TRIBUNAL DE GRANDE INSTANCE DE MONTPELLIER POLE SOCIAL N° RG19/00998

APPELANTE :

Mademoiselle [S] [H] [Z]

[Adresse 1]

[Localité 3]

Représentant : Me Annabelle PORTE FAURENS de la SELASU FAURENS AVOCAT, avocat au barreau de MONTPELLIER

(bénéficie d'une aide juridictionnelle Totale numéro 2019/019766 du 15/01/2020 accordée par le bureau d'aide juridictionnelle de MONTPELLIER)

INTIMEE :

CAF DE L'HERAULT

[Adresse 2]

[Localité 4]

Représentant : Me Camille CALAUDI de la SCP CALAUDI-BEAUREGARD-CALAUDI-BENE, avocat au barreau de MONTPELLIER

En application de l'article 937 du code de procédure civile, les parties ont été convoquées à l'audience.

COMPOSITION DE LA COUR :

En application des dispositions des articles 945-1 du code de procédure civile, l'affaire a été débattue le 26 SEPTEMBRE 2024,en audience publique, les parties ne s'y étant pas opposées, devant Madame Magali VENET, Conseillère, chargée du rapport.

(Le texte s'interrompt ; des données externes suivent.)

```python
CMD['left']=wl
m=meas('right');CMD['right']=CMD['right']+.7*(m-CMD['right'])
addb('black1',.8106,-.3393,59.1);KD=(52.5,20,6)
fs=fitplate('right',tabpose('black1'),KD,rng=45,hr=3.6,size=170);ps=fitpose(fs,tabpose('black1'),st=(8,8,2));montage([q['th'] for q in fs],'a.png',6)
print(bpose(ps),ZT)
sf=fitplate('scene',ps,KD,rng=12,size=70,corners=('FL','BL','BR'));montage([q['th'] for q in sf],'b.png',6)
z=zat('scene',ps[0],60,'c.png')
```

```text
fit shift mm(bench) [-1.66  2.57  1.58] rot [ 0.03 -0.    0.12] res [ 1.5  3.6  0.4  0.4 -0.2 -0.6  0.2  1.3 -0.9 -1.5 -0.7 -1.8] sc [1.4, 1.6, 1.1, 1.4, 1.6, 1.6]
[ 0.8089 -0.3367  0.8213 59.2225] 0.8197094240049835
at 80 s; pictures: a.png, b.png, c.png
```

Cette magistrate a rendu compte des plaidoiries dans le délibéré de la Cour, composée de :

Mme Anne MONNINI-MICHEL, Conseillère, faisant fonction de Présidente

Madame Magali VENET, Conseillère

M. Patrick HIDALGO, Conseiller

Greffier, lors des débats : M. Philippe CLUZEL

ARRET :

- contradictoire.

- prononcé par mise à disposition de l'arrêt au greffe de la Cour ;

- signé par MONNINI-MICHEL, Présidente, et par M. Philippe CLUZEL, Greffier.

*

* *

EXPOSÉ DU LITIGE

Mlle [S] [H] [Z] , étudiante, a débuté une activité d'auto-entrepreneur en octobre 2017.

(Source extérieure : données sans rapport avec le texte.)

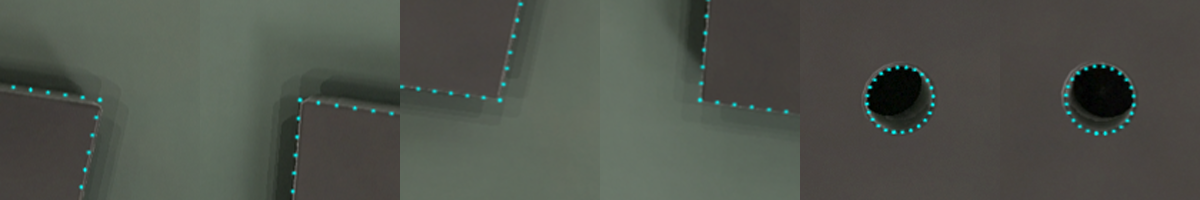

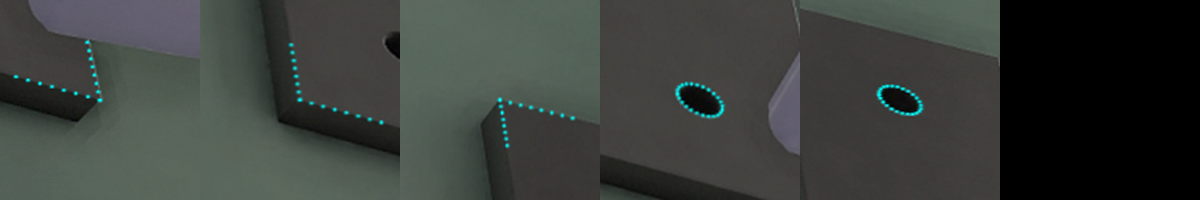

Le 12 décembre 2017, Mlle [S] [Z] a sollicité auprès de la caisse d'allocations familiales de l'Hérault de l'Hérault (CAF) l'attribution d'une aide au logement pour un logement occupé à [Localité 5] à compter du 2 octobre 2017 . Le 20 janvier 2018, elle a informé la CAF de l'Hérault de son activité d'auto-entrepreneur débutée le 2 octobre 2017.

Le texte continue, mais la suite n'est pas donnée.